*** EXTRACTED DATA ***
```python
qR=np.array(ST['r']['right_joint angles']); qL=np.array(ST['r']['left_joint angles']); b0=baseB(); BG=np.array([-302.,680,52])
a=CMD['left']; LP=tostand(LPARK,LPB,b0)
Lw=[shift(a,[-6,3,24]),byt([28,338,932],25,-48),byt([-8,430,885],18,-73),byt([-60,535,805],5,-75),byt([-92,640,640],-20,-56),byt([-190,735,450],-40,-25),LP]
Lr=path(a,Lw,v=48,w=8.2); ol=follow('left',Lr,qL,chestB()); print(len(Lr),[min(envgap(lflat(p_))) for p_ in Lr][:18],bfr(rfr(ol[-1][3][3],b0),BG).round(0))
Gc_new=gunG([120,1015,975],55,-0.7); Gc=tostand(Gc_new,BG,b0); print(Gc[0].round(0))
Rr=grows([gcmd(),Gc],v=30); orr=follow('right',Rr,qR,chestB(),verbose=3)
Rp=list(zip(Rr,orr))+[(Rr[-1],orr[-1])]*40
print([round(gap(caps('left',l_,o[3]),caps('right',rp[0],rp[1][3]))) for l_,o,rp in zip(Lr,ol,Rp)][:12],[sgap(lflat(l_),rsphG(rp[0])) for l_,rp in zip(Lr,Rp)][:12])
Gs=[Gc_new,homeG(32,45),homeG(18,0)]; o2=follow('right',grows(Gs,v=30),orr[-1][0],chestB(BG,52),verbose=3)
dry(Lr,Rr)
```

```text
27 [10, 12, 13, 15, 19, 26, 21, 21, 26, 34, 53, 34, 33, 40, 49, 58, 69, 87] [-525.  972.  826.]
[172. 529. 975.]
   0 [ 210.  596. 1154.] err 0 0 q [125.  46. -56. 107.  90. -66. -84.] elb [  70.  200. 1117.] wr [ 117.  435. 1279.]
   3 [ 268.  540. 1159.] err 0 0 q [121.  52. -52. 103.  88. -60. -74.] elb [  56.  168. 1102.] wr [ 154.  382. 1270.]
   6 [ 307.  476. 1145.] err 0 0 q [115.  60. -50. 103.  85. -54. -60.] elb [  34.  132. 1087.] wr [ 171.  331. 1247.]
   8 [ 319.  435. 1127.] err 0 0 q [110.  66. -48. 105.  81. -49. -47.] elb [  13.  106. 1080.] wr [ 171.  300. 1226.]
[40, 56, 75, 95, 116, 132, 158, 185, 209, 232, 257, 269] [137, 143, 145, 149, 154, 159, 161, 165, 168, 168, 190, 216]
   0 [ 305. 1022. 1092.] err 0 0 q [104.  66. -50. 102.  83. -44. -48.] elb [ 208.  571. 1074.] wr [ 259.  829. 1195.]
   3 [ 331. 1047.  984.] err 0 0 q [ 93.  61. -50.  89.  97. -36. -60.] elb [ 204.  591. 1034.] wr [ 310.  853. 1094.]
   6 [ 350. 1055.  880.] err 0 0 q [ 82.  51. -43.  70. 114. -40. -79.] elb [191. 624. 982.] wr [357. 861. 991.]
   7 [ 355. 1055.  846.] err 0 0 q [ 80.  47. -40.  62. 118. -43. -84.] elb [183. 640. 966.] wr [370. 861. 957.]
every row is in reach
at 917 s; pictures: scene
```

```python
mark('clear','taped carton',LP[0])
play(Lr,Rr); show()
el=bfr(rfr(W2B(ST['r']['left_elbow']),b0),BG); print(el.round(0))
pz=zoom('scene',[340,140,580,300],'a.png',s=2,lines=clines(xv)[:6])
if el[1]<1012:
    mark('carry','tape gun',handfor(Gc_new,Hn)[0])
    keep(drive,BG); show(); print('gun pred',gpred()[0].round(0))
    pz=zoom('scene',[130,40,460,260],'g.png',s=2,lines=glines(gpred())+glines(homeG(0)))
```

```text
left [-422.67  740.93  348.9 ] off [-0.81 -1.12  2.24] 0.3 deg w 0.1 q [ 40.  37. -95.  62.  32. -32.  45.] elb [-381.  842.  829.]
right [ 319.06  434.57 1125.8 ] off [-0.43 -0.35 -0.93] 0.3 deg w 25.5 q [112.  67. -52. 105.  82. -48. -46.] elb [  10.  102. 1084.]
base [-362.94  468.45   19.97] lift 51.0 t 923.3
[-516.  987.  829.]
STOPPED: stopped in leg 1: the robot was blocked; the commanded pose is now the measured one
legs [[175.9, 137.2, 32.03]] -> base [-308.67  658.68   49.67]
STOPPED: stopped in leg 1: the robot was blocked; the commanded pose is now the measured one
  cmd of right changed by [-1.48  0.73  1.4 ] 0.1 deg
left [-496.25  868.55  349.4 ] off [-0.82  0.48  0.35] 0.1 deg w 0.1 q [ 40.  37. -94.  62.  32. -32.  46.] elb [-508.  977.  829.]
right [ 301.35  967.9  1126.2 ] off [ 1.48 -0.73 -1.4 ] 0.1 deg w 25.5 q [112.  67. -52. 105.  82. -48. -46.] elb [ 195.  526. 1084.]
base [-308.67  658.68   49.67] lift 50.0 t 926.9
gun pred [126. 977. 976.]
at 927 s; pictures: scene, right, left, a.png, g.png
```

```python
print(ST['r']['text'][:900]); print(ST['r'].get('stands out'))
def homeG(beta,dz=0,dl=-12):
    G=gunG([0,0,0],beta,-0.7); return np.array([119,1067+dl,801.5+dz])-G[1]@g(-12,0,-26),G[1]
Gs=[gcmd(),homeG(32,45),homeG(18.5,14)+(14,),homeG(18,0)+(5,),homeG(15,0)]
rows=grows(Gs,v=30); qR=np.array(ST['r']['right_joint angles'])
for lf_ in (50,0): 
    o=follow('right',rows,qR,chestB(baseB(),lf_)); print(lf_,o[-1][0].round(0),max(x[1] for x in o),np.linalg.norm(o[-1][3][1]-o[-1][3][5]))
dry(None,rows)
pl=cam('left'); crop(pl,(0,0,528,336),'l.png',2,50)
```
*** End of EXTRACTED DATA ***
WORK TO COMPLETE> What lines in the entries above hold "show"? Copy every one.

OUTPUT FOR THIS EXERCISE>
play(Lr,Rr); show()
    keep(drive,BG); show(); print('gun pred',gpred()[0].round(0))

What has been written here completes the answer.